The pineal gland in the middle of our brain is connected to Sahasrara. Pineal gland secretes hormones like DMT and melatonin to our body, so it could be understandable that different states of consciousness could be achieved through Sahasrara activation.
Sahasrara is said to be an independent energy center, not technically a chakra in a same way like the other six. But more often than not, it’s counted as one of the seven.

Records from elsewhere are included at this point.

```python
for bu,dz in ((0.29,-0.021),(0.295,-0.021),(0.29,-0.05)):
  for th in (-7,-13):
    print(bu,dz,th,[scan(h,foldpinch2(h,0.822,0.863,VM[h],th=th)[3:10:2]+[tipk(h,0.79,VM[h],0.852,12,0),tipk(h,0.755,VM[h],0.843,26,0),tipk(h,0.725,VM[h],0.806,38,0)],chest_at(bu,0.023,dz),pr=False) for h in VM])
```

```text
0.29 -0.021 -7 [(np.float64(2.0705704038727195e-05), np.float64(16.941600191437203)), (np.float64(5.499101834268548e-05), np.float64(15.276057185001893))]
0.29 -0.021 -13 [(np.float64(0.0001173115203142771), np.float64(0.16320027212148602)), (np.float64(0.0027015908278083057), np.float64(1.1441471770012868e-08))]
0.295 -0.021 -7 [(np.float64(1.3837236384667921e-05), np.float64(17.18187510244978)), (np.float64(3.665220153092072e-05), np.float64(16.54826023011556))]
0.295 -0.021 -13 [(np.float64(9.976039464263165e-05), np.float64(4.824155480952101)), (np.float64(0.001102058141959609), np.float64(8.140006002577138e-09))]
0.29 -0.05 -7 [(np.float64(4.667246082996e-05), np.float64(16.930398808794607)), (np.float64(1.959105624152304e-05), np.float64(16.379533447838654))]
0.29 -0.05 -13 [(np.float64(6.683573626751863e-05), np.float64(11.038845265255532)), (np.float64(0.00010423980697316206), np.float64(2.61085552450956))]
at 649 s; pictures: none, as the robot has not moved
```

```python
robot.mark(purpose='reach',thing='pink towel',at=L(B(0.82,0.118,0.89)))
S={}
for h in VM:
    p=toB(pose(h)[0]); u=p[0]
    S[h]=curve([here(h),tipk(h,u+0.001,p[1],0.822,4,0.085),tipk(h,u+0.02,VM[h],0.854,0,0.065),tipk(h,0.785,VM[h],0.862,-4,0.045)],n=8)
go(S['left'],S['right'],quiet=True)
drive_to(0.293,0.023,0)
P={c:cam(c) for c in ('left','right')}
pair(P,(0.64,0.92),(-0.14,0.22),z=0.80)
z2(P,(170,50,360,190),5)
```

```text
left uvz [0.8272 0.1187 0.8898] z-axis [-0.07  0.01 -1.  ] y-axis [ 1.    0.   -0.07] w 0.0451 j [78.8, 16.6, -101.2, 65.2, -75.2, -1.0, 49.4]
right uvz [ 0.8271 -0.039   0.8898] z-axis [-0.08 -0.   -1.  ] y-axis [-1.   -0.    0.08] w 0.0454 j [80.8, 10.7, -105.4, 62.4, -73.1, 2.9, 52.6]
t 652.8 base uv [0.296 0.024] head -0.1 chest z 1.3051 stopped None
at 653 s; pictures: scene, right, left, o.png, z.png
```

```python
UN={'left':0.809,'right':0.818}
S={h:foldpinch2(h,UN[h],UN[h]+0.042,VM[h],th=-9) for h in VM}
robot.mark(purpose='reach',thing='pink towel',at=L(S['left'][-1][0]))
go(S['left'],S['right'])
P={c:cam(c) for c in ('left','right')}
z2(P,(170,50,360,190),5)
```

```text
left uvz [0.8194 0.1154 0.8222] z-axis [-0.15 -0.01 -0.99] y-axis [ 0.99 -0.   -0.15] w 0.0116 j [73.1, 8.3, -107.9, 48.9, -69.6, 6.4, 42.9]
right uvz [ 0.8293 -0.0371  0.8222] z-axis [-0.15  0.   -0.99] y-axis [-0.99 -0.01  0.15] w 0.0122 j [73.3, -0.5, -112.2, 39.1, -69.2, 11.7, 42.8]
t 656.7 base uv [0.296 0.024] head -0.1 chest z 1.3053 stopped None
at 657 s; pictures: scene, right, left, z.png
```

The Sahasrara qualities are pure consciousness, perfection and refinement, bliss, liberation. Keeping your focus on Sahasrara can help you to connect with the Universal Consciousness,
Sahasrara has 972 petals, and the color could be indicated as violet. The best asanas for working with Sahasrara are Prasarita Padottanasana (connecting Muladhara and Sahasrara) and Sirsasana, the head stand. Music for Sahasrara would include pieces by organ and a divine instrument named Rudra Vina.
I did not quite know where this article would go once set on a journey… There’s so much information available, and through my own experiments and experiences in yoga and healing, along with a sceptical mind, this was not an easy endeavour. This, of course is a super-condenced version of all the details, and the information I have collected here is from many different sources.
A Sanskrit scholar Christopher Wallis gives a profound, modern definition of chakras in his blog post:
In the Tantric traditions, chakras (Skt. cakra) are focal points for meditation within the human body, visualized as structures of energy resembling discs or flowers at those points where a number of nāḍīs or meridians converge. They are conceptual structures yet are phenomenologically based, since they tend to be located where human beings experience emotional and/or spiritual energy, and since the form in which they are visualized reflects visionary experiences had by meditators.
While all the definitions given here may not be fully in accord to all the traditional sources, it nevertheless will give you valuable information and tools on how to help your body find its optimal balance and get in tune with the universal energies all around us.